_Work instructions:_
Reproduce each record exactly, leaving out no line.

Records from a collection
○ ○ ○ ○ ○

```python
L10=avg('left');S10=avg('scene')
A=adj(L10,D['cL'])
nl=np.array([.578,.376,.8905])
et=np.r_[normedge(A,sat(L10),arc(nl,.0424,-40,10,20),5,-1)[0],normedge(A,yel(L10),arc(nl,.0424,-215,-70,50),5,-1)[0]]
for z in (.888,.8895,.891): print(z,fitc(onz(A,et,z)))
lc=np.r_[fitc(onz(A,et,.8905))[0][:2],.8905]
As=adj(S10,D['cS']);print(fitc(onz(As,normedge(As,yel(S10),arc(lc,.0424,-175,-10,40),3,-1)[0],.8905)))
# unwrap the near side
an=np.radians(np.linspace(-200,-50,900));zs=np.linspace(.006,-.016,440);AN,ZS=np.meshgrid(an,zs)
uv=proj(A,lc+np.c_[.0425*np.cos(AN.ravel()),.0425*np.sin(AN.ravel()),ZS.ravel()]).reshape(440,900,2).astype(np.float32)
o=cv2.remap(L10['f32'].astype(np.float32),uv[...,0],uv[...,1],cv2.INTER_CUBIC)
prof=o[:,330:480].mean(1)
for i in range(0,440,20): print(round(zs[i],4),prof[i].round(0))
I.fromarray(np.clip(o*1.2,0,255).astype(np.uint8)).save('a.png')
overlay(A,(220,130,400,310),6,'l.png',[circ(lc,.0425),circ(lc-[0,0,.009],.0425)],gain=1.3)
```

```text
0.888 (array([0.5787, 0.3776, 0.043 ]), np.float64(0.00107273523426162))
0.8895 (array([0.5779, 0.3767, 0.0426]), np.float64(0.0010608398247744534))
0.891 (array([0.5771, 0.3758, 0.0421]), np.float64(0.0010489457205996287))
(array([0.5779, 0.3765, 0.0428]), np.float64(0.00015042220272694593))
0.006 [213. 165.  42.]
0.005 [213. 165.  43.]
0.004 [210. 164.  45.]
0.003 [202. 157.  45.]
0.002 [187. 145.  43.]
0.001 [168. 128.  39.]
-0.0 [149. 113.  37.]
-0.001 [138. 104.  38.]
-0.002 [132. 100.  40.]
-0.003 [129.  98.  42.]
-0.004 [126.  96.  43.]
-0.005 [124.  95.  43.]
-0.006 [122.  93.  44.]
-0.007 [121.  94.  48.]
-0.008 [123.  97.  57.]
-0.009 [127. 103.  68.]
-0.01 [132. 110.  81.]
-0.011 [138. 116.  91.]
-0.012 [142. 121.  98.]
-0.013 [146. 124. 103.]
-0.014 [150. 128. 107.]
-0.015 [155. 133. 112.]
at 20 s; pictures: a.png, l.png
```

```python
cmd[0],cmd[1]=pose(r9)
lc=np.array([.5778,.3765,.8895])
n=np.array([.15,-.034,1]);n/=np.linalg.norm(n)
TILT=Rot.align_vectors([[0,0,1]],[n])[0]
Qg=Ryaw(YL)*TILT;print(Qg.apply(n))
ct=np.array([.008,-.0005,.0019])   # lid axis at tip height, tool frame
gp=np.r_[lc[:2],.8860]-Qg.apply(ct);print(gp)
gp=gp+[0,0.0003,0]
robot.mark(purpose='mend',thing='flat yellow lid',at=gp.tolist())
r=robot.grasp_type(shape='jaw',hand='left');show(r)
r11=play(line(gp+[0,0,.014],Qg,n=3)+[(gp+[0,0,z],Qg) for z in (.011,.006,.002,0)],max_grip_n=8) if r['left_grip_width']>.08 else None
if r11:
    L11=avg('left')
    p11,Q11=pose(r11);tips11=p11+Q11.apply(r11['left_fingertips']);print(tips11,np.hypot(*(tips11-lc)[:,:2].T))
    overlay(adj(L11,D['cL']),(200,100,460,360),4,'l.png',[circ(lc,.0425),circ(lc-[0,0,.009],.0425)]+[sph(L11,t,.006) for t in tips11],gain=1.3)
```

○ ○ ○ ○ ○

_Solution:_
```python
L10=avg('left');S10=avg('scene')
A=adj(L10,D['cL'])
nl=np.array([.578,.376,.8905])
et=np.r_[normedge(A,sat(L10),arc(nl,.0424,-40,10,20),5,-1)[0],normedge(A,yel(L10),arc(nl,.0424,-215,-70,50),5,-1)[0]]
for z in (.888,.8895,.891): print(z,fitc(onz(A,et,z)))
lc=np.r_[fitc(onz(A,et,.8905))[0][:2],.8905]
As=adj(S10,D['cS']);print(fitc(onz(As,normedge(As,yel(S10),arc(lc,.0424,-175,-10,40),3,-1)[0],.8905)))
# unwrap the near side
an=np.radians(np.linspace(-200,-50,900));zs=np.linspace(.006,-.016,440);AN,ZS=np.meshgrid(an,zs)
uv=proj(A,lc+np.c_[.0425*np.cos(AN.ravel()),.0425*np.sin(AN.ravel()),ZS.ravel()]).reshape(440,900,2).astype(np.float32)
o=cv2.remap(L10['f32'].astype(np.float32),uv[...,0],uv[...,1],cv2.INTER_CUBIC)
prof=o[:,330:480].mean(1)
for i in range(0,440,20): print(round(zs[i],4),prof[i].round(0))
I.fromarray(np.clip(o*1.2,0,255).astype(np.uint8)).save('a.png')
overlay(A,(220,130,400,310),6,'l.png',[circ(lc,.0425),circ(lc-[0,0,.009],.0425)],gain=1.3)
```

```text
0.888 (array([0.5787, 0.3776, 0.043 ]), np.float64(0.00107273523426162))
0.8895 (array([0.5779, 0.3767, 0.0426]), np.float64(0.0010608398247744534))
0.891 (array([0.5771, 0.3758, 0.0421]), np.float64(0.0010489457205996287))
(array([0.5779, 0.3765, 0.0428]), np.float64(0.00015042220272694593))
0.006 [213. 165.  42.]
0.005 [213. 165.  43.]
0.004 [210. 164.  45.]
0.003 [202. 157.  45.]
0.002 [187. 145.  43.]
0.001 [168. 128.  39.]
-0.0 [149. 113.  37.]
-0.001 [138. 104.  38.]
-0.002 [132. 100.  40.]
-0.003 [129.  98.  42.]
-0.004 [126.  96.  43.]
-0.005 [124.  95.  43.]
-0.006 [122.  93.  44.]
-0.007 [121.  94.  48.]
-0.008 [123.  97.  57.]
-0.009 [127. 103.  68.]
-0.01 [132. 110.  81.]
-0.011 [138. 116.  91.]
-0.012 [142. 121.  98.]
-0.013 [146. 124. 103.]
-0.014 [150. 128. 107.]
-0.015 [155. 133. 112.]
at 20 s; pictures: a.png, l.png
```

```python
cmd[0],cmd[1]=pose(r9)
lc=np.array([.5778,.3765,.8895])
n=np.array([.15,-.034,1]);n/=np.linalg.norm(n)
TILT=Rot.align_vectors([[0,0,1]],[n])[0]
Qg=Ryaw(YL)*TILT;print(Qg.apply(n))
ct=np.array([.008,-.0005,.0019])   # lid axis at tip height, tool frame
gp=np.r_[lc[:2],.8860]-Qg.apply(ct);print(gp)
gp=gp+[0,0.0003,0]
robot.mark(purpose='mend',thing='flat yellow lid',at=gp.tolist())
r=robot.grasp_type(shape='jaw',hand='left');show(r)
r11=play(line(gp+[0,0,.014],Qg,n=3)+[(gp+[0,0,z],Qg) for z in (.011,.006,.002,0)],max_grip_n=8) if r['left_grip_width']>.08 else None
if r11:
    L11=avg('left')
    p11,Q11=pose(r11);tips11=p11+Q11.apply(r11['left_fingertips']);print(tips11,np.hypot(*(tips11-lc)[:,:2].T))
    overlay(adj(L11,D['cL']),(200,100,460,360),4,'l.png',[circ(lc,.0425),circ(lc-[0,0,.009],.0425)]+[sph(L11,t,.006) for t in tips11],gain=1.3)
```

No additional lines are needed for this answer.